The original panel rejected the USITC analysis — finding that the government agency’s power extends only to block importation of articles that are infringing at the point of importation. In that case, inducement doesn’t work because it requires an additional step (the underlying infringement) before infringement is complete.

In the en banc rehearing, the Federal Circuit found the statute lacking — finding that the USITC’s enabling statute “Section 337 does not answer the question before us”  but instead simply states that the agency can take action against “articles that . . . infringe” a US patent.  This provision appears to favor the panel’s opinion – because it focuses on whether the good being imported infringes, but that is less true when considering the goal here is “curbing unfair trade practices that involve the entry of goods into the U.S. market via importation.”

At this point, most patent law readers would expect for the Federal Circuit to weigh the statutory language and consider which of the argued interpretations is correct.  Somewhat surprisingly, that is not the approach taken.

Unlike the USPTO, the USITC was given (by Congress) substantive authority to interpret its governing statute – the Tariff Act.  This means that the USITC’s interpretations of its power are given deference (here Chevron deference) and as such, a reasonably interpretation by the agency (even if not what the court would have decided) will not be overturned on appeal.  Here, the court found that the interpretation is reasonable and consistent with Section 337 and the Congressional mandate “to safeguard United States commercial interests at the border.”  Result here is the potential of a significant expansion of USITC power over patents focused on novel methods of use.

This decision effectively reinstates the USITC opinion.  I expect a petition for writ of certiorari on this issue.  In the original panel, Judge Reyna wrote in dissent.
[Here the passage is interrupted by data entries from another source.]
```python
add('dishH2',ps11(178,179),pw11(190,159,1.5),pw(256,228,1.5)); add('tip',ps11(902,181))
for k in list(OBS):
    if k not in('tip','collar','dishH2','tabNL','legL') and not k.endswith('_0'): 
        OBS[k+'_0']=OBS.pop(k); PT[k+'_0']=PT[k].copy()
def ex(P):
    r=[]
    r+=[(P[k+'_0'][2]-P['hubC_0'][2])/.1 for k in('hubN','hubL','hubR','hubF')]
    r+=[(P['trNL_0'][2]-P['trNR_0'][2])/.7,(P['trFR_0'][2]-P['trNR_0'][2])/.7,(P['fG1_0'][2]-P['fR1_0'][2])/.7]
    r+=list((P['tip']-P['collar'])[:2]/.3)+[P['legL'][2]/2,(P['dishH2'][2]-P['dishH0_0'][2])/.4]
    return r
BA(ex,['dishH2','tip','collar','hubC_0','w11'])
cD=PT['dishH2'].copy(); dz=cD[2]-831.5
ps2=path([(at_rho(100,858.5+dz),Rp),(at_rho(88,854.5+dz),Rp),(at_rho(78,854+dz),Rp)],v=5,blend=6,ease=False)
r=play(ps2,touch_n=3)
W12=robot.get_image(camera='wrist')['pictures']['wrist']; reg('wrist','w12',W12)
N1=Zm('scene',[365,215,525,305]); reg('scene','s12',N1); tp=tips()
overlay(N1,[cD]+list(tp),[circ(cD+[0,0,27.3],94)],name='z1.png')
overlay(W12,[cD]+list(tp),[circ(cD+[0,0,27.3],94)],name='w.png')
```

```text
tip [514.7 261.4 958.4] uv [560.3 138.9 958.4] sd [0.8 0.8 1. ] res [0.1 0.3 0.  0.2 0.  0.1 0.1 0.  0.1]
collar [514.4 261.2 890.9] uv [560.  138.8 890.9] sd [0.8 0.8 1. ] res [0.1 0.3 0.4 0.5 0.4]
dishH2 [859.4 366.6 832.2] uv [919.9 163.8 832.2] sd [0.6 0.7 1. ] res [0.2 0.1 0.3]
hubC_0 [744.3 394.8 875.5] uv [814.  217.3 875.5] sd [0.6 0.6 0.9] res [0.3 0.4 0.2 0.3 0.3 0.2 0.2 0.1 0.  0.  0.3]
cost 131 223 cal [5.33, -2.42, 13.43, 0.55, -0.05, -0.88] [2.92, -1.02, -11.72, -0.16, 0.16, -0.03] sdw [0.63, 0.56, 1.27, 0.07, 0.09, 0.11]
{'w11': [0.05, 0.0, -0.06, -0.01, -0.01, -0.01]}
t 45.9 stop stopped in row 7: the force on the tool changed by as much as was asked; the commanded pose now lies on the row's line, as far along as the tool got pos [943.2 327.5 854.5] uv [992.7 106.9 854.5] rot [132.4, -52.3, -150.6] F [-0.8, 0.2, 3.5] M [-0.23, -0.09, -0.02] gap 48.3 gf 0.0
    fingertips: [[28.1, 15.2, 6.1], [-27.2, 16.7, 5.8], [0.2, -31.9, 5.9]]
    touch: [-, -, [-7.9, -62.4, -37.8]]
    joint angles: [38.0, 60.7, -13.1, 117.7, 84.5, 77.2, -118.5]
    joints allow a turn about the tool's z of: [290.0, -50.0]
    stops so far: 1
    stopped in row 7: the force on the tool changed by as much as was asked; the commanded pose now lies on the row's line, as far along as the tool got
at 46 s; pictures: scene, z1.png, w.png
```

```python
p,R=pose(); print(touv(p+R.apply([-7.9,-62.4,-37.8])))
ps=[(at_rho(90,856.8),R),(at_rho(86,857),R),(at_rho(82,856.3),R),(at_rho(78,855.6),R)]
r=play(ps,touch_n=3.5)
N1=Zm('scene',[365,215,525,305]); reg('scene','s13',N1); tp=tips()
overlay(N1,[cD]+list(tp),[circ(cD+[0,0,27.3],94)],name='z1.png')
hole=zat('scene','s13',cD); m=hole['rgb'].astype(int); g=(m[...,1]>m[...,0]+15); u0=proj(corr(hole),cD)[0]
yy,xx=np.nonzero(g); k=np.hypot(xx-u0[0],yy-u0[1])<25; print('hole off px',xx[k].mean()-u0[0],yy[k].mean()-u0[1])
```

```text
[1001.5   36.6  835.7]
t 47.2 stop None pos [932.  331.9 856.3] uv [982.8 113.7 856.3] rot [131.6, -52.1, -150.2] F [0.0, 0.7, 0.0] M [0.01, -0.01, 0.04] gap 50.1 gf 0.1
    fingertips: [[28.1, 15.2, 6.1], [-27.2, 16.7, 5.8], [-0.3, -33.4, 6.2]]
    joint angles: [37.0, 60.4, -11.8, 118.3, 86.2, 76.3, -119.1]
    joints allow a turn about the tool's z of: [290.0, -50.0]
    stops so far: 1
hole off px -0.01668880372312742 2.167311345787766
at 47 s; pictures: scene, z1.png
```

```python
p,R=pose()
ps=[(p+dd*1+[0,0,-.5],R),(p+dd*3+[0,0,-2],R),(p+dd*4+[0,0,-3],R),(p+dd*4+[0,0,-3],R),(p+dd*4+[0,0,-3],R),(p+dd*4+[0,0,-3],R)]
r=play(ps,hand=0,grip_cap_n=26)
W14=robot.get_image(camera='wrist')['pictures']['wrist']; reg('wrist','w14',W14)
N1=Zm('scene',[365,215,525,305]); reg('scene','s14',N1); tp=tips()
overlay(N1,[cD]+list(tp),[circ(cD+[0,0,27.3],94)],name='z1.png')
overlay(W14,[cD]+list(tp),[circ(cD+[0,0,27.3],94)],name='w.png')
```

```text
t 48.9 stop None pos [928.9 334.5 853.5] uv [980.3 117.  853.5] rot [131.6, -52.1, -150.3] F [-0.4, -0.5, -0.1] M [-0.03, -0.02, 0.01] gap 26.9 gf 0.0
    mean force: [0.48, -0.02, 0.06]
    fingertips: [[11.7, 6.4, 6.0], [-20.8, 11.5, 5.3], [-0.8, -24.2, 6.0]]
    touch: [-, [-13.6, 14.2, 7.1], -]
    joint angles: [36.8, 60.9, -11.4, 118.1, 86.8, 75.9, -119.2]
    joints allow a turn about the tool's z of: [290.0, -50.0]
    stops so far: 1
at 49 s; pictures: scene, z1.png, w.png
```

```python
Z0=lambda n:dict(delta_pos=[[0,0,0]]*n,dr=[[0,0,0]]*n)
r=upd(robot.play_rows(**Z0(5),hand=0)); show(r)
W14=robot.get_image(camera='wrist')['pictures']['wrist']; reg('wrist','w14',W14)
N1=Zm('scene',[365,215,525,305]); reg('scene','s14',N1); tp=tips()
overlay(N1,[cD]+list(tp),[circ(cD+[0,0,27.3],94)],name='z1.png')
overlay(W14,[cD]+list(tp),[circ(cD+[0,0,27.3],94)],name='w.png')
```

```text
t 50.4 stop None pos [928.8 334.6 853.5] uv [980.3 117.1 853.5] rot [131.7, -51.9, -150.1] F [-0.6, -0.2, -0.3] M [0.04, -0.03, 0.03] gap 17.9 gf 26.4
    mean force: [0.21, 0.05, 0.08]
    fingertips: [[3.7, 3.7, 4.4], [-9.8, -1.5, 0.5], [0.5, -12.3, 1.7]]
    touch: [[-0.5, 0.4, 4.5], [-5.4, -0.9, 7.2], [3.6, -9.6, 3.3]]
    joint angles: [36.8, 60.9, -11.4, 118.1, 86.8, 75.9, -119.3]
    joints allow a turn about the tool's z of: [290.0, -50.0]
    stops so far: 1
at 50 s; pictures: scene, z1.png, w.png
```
Here, he authored the 6-4 majority opinion.  Both Judges O’Malley and Prost wrote in dissent.  Decision could have gone the other way if Judges Moore and Stoll had participated (and sided with the dissent).

 

44 thoughts on “En Banc Federal Circuit: USITC Has power to Stop Non-Infringing Imports if used to Induce Infringement in the US

  1. 10

    Fyi, oral arguments at the CAFC just concluded in another controversial ITC case. The key issue is whether Align’s patent-ineligible data file is an “infringing article” under section 337 of the Tariff Act. (previous write-up here: link to patentlyo.com)

    Seems like a slam dunk for the defendant (ClearCorrect) unless the CAFC panel goes into extreme deference mode again …

    Panel J: Tuesday, August 11, 2015, 10:00 A.M., Courtroom 201
    14-1527 ITC ClearCorrect Operating, LLC v. ITC
    14-1533 ITC Align Technology, Inc. v. ITC
    Judges: Prost, Newman, & O’Malley

    Note the panel: both Prost and O’Malley dissented in Suprema Not a great sign for Align.

    1. 10.1

      Recordings are up. link to cafc.uscourts.gov

      2014-1527 is the file where the “article” issue is argued.

      Judge Newman: “What do you mean by transmittiing information? Knowledge is different from data although I couldn’t explain why, or why that matters here.”

      ClearCorrect Attorney: “I have no idea what you’re talking about.”

      Prost: “Isn’t this different because 3D printing is so awesome?”

      ClearCorrect Attorney: “It’s still just data on a signal.”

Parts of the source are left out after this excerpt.